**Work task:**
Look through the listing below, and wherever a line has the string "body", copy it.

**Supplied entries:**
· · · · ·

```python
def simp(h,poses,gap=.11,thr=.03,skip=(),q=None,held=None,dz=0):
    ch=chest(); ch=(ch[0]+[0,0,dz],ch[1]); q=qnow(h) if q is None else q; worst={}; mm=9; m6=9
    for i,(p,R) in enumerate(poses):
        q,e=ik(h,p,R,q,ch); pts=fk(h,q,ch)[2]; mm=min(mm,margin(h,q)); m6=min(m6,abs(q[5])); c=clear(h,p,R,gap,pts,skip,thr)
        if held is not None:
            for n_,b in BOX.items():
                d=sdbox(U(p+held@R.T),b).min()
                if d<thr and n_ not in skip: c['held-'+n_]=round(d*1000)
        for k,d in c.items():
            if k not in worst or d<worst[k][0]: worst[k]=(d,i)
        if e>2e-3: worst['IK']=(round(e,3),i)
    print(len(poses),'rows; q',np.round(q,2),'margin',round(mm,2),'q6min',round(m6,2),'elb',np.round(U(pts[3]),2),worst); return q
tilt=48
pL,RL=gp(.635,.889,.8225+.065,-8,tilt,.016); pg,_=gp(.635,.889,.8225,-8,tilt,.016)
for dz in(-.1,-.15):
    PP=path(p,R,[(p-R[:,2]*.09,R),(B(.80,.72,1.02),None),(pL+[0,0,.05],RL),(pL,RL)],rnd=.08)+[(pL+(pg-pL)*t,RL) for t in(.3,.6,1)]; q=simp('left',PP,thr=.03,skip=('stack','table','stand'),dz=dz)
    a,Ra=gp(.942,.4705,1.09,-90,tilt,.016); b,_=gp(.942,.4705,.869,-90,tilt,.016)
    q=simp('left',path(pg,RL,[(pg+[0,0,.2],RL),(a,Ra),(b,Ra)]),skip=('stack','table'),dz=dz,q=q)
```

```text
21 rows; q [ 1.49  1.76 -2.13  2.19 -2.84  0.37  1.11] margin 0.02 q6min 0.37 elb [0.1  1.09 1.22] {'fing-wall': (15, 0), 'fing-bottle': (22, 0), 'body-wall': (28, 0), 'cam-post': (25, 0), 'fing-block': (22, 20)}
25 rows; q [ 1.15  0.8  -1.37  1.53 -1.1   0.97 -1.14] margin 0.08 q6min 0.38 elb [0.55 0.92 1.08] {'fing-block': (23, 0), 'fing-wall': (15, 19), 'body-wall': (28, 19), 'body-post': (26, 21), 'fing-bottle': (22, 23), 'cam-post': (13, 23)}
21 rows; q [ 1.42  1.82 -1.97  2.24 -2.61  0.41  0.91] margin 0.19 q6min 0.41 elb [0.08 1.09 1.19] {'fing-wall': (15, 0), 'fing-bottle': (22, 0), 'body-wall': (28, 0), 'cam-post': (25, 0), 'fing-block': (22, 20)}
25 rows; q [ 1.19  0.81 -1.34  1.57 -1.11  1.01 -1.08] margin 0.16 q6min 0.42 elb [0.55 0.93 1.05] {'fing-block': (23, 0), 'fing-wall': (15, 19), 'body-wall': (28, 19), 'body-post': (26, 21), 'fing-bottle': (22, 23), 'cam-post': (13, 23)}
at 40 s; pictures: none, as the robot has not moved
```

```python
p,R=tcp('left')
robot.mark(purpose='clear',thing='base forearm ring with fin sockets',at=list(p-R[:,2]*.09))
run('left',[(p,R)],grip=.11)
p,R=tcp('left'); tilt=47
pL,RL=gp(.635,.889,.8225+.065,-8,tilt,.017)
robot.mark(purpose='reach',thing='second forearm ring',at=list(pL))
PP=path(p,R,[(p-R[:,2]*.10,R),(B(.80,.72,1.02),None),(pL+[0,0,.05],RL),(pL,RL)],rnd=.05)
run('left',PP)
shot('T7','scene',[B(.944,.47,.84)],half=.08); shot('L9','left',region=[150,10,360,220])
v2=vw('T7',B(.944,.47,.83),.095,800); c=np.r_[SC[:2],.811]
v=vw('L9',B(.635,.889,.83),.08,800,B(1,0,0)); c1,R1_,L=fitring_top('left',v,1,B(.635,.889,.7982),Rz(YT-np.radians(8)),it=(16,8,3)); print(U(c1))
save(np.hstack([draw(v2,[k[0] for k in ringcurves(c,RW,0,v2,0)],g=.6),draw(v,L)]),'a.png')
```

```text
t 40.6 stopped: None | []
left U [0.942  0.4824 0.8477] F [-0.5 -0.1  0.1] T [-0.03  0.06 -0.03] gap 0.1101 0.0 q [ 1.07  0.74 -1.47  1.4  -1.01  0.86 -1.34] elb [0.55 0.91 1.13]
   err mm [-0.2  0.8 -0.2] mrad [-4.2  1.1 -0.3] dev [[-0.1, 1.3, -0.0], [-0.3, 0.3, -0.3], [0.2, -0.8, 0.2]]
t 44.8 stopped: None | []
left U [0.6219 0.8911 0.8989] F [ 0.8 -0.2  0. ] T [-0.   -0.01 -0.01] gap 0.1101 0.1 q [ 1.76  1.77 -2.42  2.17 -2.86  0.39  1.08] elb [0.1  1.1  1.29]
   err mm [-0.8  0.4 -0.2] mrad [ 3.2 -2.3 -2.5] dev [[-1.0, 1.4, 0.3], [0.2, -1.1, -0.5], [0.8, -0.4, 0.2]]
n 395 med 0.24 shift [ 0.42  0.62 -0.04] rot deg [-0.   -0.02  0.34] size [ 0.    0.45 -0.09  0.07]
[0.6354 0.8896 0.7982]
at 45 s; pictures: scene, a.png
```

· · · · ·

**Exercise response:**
21 rows; q [ 1.49  1.76 -2.13  2.19 -2.84  0.37  1.11] margin 0.02 q6min 0.37 elb [0.1  1.09 1.22] {'fing-wall': (15, 0), 'fing-bottle': (22, 0), 'body-wall': (28, 0), 'cam-post': (25, 0), 'fing-block': (22, 20)}
25 rows; q [ 1.15  0.8  -1.37  1.53 -1.1   0.97 -1.14] margin 0.08 q6min 0.38 elb [0.55 0.92 1.08] {'fing-block': (23, 0), 'fing-wall': (15, 19), 'body-wall': (28, 19), 'body-post': (26, 21), 'fing-bottle': (22, 23), 'cam-post': (13, 23)}
21 rows; q [ 1.42  1.82 -1.97  2.24 -2.61  0.41  0.91] margin 0.19 q6min 0.41 elb [0.08 1.09 1.19] {'fing-wall': (15, 0), 'fing-bottle': (22, 0), 'body-wall': (28, 0), 'cam-post': (25, 0), 'fing-block': (22, 20)}
25 rows; q [ 1.19  0.81 -1.34  1.57 -1.11  1.01 -1.08] margin 0.16 q6min 0.42 elb [0.55 0.93 1.05] {'fing-block': (23, 0), 'fing-wall': (15, 19), 'body-wall': (28, 19), 'body-post': (26, 21), 'fing-bottle': (22, 23), 'cam-post': (13, 23)}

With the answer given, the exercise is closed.